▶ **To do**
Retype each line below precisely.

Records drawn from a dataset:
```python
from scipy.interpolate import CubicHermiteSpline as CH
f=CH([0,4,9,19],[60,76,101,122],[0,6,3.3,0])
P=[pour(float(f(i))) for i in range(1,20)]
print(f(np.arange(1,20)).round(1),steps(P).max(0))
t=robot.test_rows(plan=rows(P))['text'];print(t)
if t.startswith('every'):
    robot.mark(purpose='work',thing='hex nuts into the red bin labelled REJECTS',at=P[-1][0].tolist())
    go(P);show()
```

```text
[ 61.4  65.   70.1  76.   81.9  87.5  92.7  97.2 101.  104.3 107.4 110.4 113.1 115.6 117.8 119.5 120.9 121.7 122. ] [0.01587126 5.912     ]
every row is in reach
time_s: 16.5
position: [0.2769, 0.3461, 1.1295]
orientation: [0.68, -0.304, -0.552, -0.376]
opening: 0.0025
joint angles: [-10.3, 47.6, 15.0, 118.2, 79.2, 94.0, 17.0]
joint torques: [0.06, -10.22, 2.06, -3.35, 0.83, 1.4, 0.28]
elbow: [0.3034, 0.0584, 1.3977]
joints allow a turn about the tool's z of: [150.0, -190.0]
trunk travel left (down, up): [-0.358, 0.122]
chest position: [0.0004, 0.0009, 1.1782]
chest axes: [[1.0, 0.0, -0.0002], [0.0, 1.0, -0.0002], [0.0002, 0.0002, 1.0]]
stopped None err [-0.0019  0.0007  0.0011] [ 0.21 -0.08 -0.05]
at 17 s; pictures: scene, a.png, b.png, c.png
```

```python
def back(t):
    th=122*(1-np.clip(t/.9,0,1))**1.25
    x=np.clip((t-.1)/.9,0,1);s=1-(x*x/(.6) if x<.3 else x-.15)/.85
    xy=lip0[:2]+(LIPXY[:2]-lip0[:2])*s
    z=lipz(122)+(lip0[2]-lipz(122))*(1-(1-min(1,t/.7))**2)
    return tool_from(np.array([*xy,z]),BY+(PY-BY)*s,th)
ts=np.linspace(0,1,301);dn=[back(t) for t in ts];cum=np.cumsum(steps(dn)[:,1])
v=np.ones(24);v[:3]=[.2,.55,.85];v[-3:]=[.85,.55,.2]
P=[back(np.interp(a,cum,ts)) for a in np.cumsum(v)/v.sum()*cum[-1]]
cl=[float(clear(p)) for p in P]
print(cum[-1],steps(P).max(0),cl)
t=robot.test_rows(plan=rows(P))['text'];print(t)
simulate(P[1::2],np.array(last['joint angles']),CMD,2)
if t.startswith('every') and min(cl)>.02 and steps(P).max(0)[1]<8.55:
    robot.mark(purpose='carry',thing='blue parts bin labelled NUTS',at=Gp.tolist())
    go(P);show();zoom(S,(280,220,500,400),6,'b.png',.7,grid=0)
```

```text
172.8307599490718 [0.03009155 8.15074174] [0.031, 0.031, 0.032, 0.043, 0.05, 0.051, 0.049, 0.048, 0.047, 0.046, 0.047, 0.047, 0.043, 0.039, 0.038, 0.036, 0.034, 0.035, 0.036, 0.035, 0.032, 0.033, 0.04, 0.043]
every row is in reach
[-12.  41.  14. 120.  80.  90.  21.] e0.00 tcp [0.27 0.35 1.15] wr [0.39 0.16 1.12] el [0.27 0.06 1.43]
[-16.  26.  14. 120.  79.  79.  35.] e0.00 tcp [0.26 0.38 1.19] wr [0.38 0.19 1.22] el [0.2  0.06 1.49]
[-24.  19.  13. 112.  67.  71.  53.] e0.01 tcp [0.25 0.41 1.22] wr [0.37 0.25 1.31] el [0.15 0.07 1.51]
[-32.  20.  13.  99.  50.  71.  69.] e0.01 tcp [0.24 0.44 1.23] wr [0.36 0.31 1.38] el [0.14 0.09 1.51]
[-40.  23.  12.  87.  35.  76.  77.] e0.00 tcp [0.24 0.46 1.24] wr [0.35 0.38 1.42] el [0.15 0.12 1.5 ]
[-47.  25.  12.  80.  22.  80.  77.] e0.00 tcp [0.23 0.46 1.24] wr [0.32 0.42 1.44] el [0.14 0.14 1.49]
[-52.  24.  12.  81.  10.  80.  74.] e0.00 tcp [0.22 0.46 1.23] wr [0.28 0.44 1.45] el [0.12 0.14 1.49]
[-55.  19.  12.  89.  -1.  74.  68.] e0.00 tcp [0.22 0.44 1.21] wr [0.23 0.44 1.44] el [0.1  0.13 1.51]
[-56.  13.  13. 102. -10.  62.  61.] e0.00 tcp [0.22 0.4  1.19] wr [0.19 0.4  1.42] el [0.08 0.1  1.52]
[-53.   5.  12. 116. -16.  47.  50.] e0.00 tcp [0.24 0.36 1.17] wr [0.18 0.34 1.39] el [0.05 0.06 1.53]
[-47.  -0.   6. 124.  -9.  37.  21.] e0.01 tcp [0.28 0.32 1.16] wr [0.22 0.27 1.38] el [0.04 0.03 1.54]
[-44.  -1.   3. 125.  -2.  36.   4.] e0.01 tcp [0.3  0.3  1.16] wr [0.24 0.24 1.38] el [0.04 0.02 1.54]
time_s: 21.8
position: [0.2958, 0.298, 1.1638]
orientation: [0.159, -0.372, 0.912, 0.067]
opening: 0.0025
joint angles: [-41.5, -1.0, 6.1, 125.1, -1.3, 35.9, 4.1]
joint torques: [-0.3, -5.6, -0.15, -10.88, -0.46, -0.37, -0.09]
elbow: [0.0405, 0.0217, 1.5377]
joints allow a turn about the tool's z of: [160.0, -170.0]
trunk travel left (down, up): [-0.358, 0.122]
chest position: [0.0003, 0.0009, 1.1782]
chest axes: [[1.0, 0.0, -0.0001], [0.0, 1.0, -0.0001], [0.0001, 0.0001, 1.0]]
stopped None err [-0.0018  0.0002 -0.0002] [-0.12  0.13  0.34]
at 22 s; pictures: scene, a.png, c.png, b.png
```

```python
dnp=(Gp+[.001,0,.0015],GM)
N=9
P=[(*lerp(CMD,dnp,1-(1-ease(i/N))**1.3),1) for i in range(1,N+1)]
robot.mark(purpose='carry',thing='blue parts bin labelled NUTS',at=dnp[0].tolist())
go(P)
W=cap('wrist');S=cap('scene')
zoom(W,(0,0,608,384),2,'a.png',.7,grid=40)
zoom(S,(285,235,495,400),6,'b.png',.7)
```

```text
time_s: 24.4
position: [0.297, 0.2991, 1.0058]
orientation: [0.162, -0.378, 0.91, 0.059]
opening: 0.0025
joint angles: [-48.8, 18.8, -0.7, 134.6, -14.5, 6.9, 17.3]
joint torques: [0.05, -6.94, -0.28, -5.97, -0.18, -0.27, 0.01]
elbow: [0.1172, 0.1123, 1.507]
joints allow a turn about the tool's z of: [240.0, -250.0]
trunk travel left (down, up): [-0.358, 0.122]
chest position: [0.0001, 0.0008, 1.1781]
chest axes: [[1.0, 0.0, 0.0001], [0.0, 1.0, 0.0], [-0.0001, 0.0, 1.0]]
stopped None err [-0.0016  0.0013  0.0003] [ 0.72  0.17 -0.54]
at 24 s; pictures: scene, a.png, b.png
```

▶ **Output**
```python
from scipy.interpolate import CubicHermiteSpline as CH
f=CH([0,4,9,19],[60,76,101,122],[0,6,3.3,0])
P=[pour(float(f(i))) for i in range(1,20)]
print(f(np.arange(1,20)).round(1),steps(P).max(0))
t=robot.test_rows(plan=rows(P))['text'];print(t)
if t.startswith('every'):
    robot.mark(purpose='work',thing='hex nuts into the red bin labelled REJECTS',at=P[-1][0].tolist())
    go(P);show()
```

```text
[ 61.4  65.   70.1  76.   81.9  87.5  92.7  97.2 101.  104.3 107.4 110.4 113.1 115.6 117.8 119.5 120.9 121.7 122. ] [0.01587126 5.912     ]
every row is in reach
time_s: 16.5
position: [0.2769, 0.3461, 1.1295]
orientation: [0.68, -0.304, -0.552, -0.376]
opening: 0.0025
joint angles: [-10.3, 47.6, 15.0, 118.2, 79.2, 94.0, 17.0]
joint torques: [0.06, -10.22, 2.06, -3.35, 0.83, 1.4, 0.28]
elbow: [0.3034, 0.0584, 1.3977]
joints allow a turn about the tool's z of: [150.0, -190.0]
trunk travel left (down, up): [-0.358, 0.122]
chest position: [0.0004, 0.0009, 1.1782]
chest axes: [[1.0, 0.0, -0.0002], [0.0, 1.0, -0.0002], [0.0002, 0.0002, 1.0]]
stopped None err [-0.0019  0.0007  0.0011] [ 0.21 -0.08 -0.05]
at 17 s; pictures: scene, a.png, b.png, c.png
```

```python
def back(t):
    th=122*(1-np.clip(t/.9,0,1))**1.25
    x=np.clip((t-.1)/.9,0,1);s=1-(x*x/(.6) if x<.3 else x-.15)/.85
    xy=lip0[:2]+(LIPXY[:2]-lip0[:2])*s
    z=lipz(122)+(lip0[2]-lipz(122))*(1-(1-min(1,t/.7))**2)
    return tool_from(np.array([*xy,z]),BY+(PY-BY)*s,th)
ts=np.linspace(0,1,301);dn=[back(t) for t in ts];cum=np.cumsum(steps(dn)[:,1])
v=np.ones(24);v[:3]=[.2,.55,.85];v[-3:]=[.85,.55,.2]
P=[back(np.interp(a,cum,ts)) for a in np.cumsum(v)/v.sum()*cum[-1]]
cl=[float(clear(p)) for p in P]
print(cum[-1],steps(P).max(0),cl)
t=robot.test_rows(plan=rows(P))['text'];print(t)
simulate(P[1::2],np.array(last['joint angles']),CMD,2)
if t.startswith('every') and min(cl)>.02 and steps(P).max(0)[1]<8.55:
    robot.mark(purpose='carry',thing='blue parts bin labelled NUTS',at=Gp.tolist())
    go(P);show();zoom(S,(280,220,500,400),6,'b.png',.7,grid=0)
```

```text
172.8307599490718 [0.03009155 8.15074174] [0.031, 0.031, 0.032, 0.043, 0.05, 0.051, 0.049, 0.048, 0.047, 0.046, 0.047, 0.047, 0.043, 0.039, 0.038, 0.036, 0.034, 0.035, 0.036, 0.035, 0.032, 0.033, 0.04, 0.043]
every row is in reach
[-12.  41.  14. 120.  80.  90.  21.] e0.00 tcp [0.27 0.35 1.15] wr [0.39 0.16 1.12] el [0.27 0.06 1.43]
[-16.  26.  14. 120.  79.  79.  35.] e0.00 tcp [0.26 0.38 1.19] wr [0.38 0.19 1.22] el [0.2  0.06 1.49]
[-24.  19.  13. 112.  67.  71.  53.] e0.01 tcp [0.25 0.41 1.22] wr [0.37 0.25 1.31] el [0.15 0.07 1.51]
[-32.  20.  13.  99.  50.  71.  69.] e0.01 tcp [0.24 0.44 1.23] wr [0.36 0.31 1.38] el [0.14 0.09 1.51]
[-40.  23.  12.  87.  35.  76.  77.] e0.00 tcp [0.24 0.46 1.24] wr [0.35 0.38 1.42] el [0.15 0.12 1.5 ]
[-47.  25.  12.  80.  22.  80.  77.] e0.00 tcp [0.23 0.46 1.24] wr [0.32 0.42 1.44] el [0.14 0.14 1.49]
[-52.  24.  12.  81.  10.  80.  74.] e0.00 tcp [0.22 0.46 1.23] wr [0.28 0.44 1.45] el [0.12 0.14 1.49]
[-55.  19.  12.  89.  -1.  74.  68.] e0.00 tcp [0.22 0.44 1.21] wr [0.23 0.44 1.44] el [0.1  0.13 1.51]
[-56.  13.  13. 102. -10.  62.  61.] e0.00 tcp [0.22 0.4  1.19] wr [0.19 0.4  1.42] el [0.08 0.1  1.52]
[-53.   5.  12. 116. -16.  47.  50.] e0.00 tcp [0.24 0.36 1.17] wr [0.18 0.34 1.39] el [0.05 0.06 1.53]
[-47.  -0.   6. 124.  -9.  37.  21.] e0.01 tcp [0.28 0.32 1.16] wr [0.22 0.27 1.38] el [0.04 0.03 1.54]
[-44.  -1.   3. 125.  -2.  36.   4.] e0.01 tcp [0.3  0.3  1.16] wr [0.24 0.24 1.38] el [0.04 0.02 1.54]
time_s: 21.8
position: [0.2958, 0.298, 1.1638]
orientation: [0.159, -0.372, 0.912, 0.067]
opening: 0.0025
joint angles: [-41.5, -1.0, 6.1, 125.1, -1.3, 35.9, 4.1]
joint torques: [-0.3, -5.6, -0.15, -10.88, -0.46, -0.37, -0.09]
elbow: [0.0405, 0.0217, 1.5377]
joints allow a turn about the tool's z of: [160.0, -170.0]
trunk travel left (down, up): [-0.358, 0.122]
chest position: [0.0003, 0.0009, 1.1782]
chest axes: [[1.0, 0.0, -0.0001], [0.0, 1.0, -0.0001], [0.0001, 0.0001, 1.0]]
stopped None err [-0.0018  0.0002 -0.0002] [-0.12  0.13  0.34]
at 22 s; pictures: scene, a.png, c.png, b.png
```

```python
dnp=(Gp+[.001,0,.0015],GM)
N=9
P=[(*lerp(CMD,dnp,1-(1-ease(i/N))**1.3),1) for i in range(1,N+1)]
robot.mark(purpose='carry',thing='blue parts bin labelled NUTS',at=dnp[0].tolist())
go(P)
W=cap('wrist');S=cap('scene')
zoom(W,(0,0,608,384),2,'a.png',.7,grid=40)
zoom(S,(285,235,495,400),6,'b.png',.7)
```

```text
time_s: 24.4
position: [0.297, 0.2991, 1.0058]
orientation: [0.162, -0.378, 0.91, 0.059]
opening: 0.0025
joint angles: [-48.8, 18.8, -0.7, 134.6, -14.5, 6.9, 17.3]
joint torques: [0.05, -6.94, -0.28, -5.97, -0.18, -0.27, 0.01]
elbow: [0.1172, 0.1123, 1.507]
joints allow a turn about the tool's z of: [240.0, -250.0]
trunk travel left (down, up): [-0.358, 0.122]
chest position: [0.0001, 0.0008, 1.1781]
chest axes: [[1.0, 0.0, 0.0001], [0.0, 1.0, 0.0], [-0.0001, 0.0, 1.0]]
stopped None err [-0.0016  0.0013  0.0003] [ 0.72  0.17 -0.54]
at 24 s; pictures: scene, a.png, b.png
```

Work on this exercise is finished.